In a Broader Context, Timing of Coronavirus Fortuitous or Not?

Okay, I’m an alarmist. Sorry to say, but there’s a big picture to consider beyond just the coronavirus outbreak. In many nations, COVID-19 ramifications have occurred virtually overnight, attracting all the attention and lifting anxiety levels to unprecedented heights.

Coronavirus-Plus: Other Calamities won’t be Taking a Holiday Graphic

The new guiding principle to live by is ‘social distancing’ in order to ‘flatten the curve’. Both terms, in single quotation marks, refer to limiting contact with others to at least slow the spread of the disease and lessen the demand on already stressed medical resources.

The ongoing coronavirus crisis, however, is not going to happen in isolation. Other disasters, which naturally occur every year, won’t simply disappear. 

There will still be hurricanes. There will still be tornadoes. There will still be wildfires.

Only time will tell, whether in the U.S. and Canada, the timing of the coronavirus onset, at the beginning of spring, is fortuitous. In a best-case scenario, COVID-19 will be under control when hurricane and tornado seasons strike later this year. (Although severe flooding is another affliction that has severely vexed certain regions in recent years – e.g., the U.S. agricultural heartland in the upper Midwest and the Ottawa River region of Canada.)

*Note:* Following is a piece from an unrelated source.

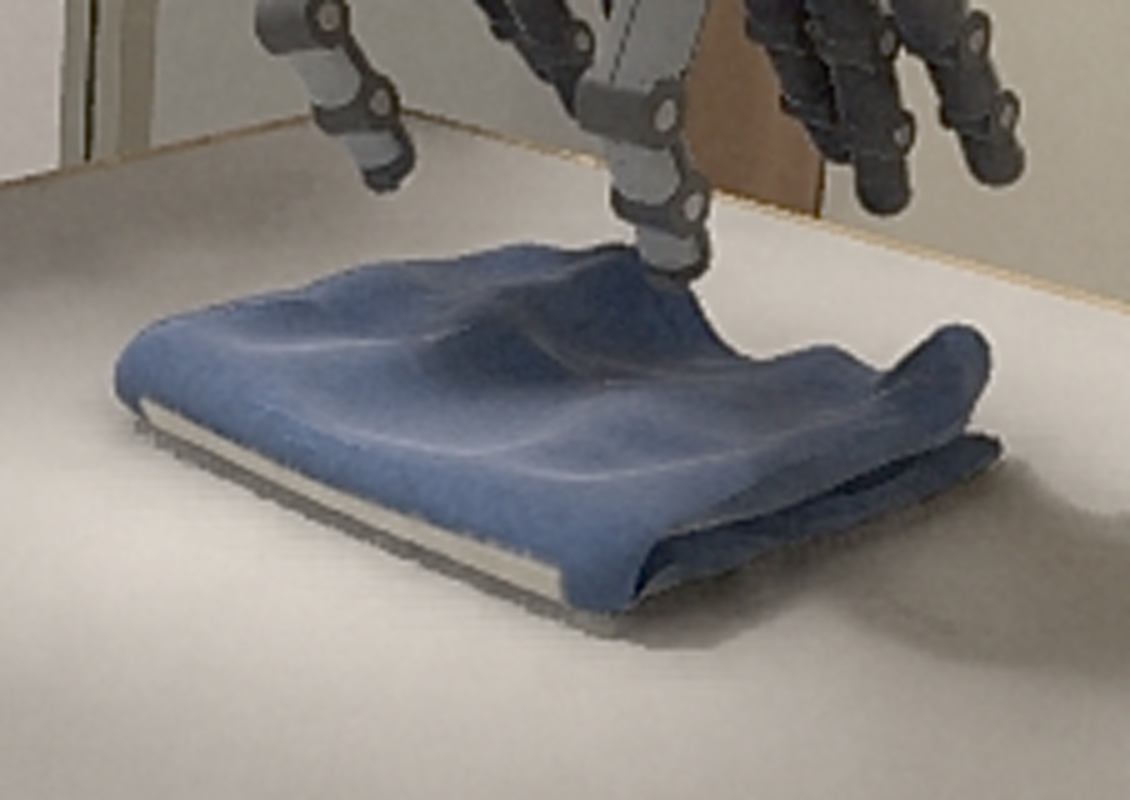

To prepare for a worst-case scenario, ‒ i.e., a piling on of coronavirus and other calamities at the same time ‒ contingency plans should be put in place now.

Contingency Plans for Other Disaster Mobilization Efforts

Tropical storms and hurricanes along the Gulf and Atlantic Coasts and prolonged periods of drought, followed by fires, that have ravaged vast sections of California, have traditionally placed heavy demands on first responders.

With coronavirus concern so widespread, however, many of those highly trained individuals are now needed elsewhere. Also, there’s another potential problem to consider. Illness or sequestration may take away the ability of many front-line workers to answer ‘muster’ calls.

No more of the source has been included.